The researchers used a 16S rRNA gene-sequencing method similar to the one used by the Human Microbiome Project to identify the composition of the fecal samples’ microbiota. Four different bacterial profiles emerged. The most common was an Escherichia-dominant profile, occurring in 30% of the infants overall. Microbiota dominated by Bacteroides followed next, occurring in 28% of infants, while 22% of infants had a Enterobacter/Veillonella–dominant profile, and 21% had a Bifidobacterium-dominant profile. Those with a Bacteroides-dominant profile were older, more likely to be born vaginally, and more likely to be prenatally exposed to maternal smoking.
In infants with bronchiolitis, however, flora dominated by Bacteroides was most common, occurring in 44% of the ill infants. Enterobacter/Veillonella–dominant microbiota occurred in only 15% of the infants with bronchiolitis. Infants’ risk of bronchiolitis was not significantly different among those with Bifidobacterium-dominant or Escherichia-dominant profiles, compared with the Enterobacter/Veillonella–dominant profile.

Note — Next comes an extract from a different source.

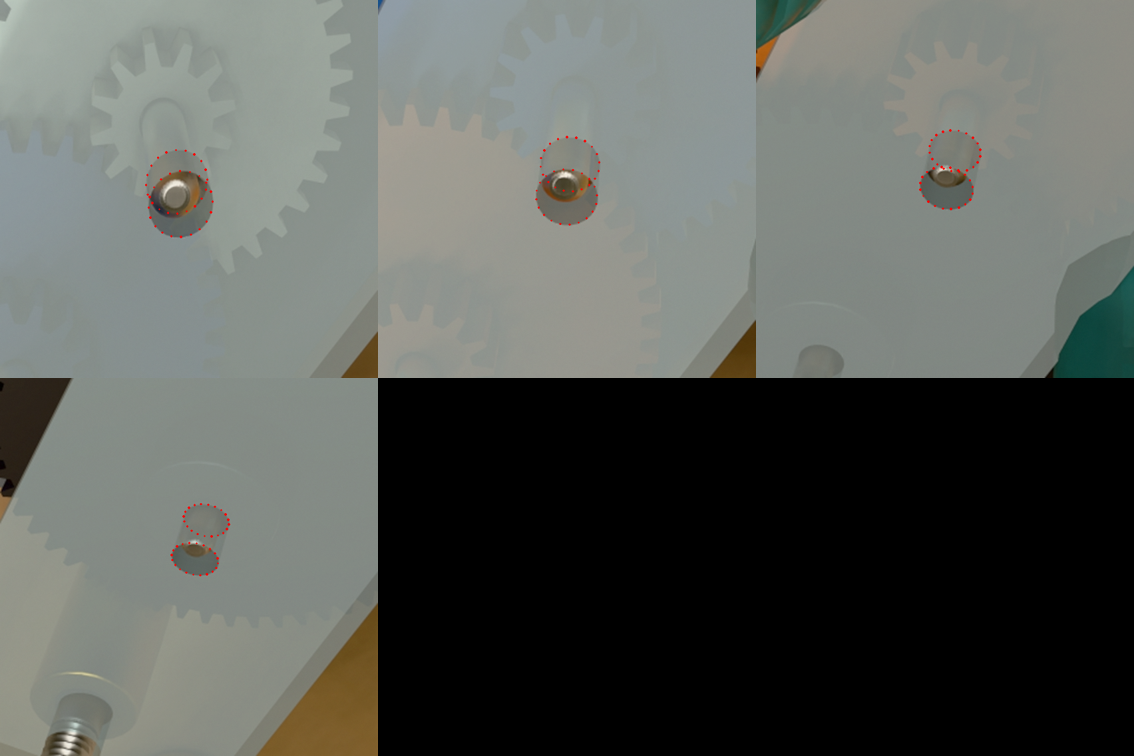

Patients with Bacteroides-dominant microflora had 4.59 greater odds of severe bronchiolitis than those with Enterobacter/Veillonella–dominant microbiota (P = .008). These odds dropped only to 3.89 after adjustments for age, sex, prematurity, mode of birth, and a history of systemic antibiotic use (P = .03). Similarly, adjusting for age, sex, parental history of asthma, maternal antibiotic use during pregnancy, and systemic corticosteroid use before enrollment resulted in 4.12 greater odds of bronchiolitis in those with a Bacteroides-dominant profile (P = .02).
The research was funded by the National Institutes of Health. Dr. Hasegawa reported having no disclosures. Two authors reported owning shares at the microbiome research company Diversigen, and one had consulted on bronchiolitis for Regeneron. The other authors reported having no disclosures.
PEDIATRICS
Key clinical point: Infants with Bacteroides-dominant microbiota have the highest risk of bronchiolitis.
Major finding: 44% of infants with bronchiolitis had Bacteroides-dominant fecal microbiota, compared with 15% with Enterobacter/Veillonella–dominant microbiota.
Data source: The findings are based on a case-control study involving 155 infants from three children’s hospitals in Delaware, Massachusetts, and Kentucky, of whom 40 had bronchiolitis between November 2013 and April 2014.
Disclosures: The research was funded by the National Institutes of Health. Dr. Hasegawa reported having no disclosures. Two authors reported owning shares at the microbiome research company Diversigen, and one had consulted on bronchiolitis for Regeneron. The other authors reported having no disclosures.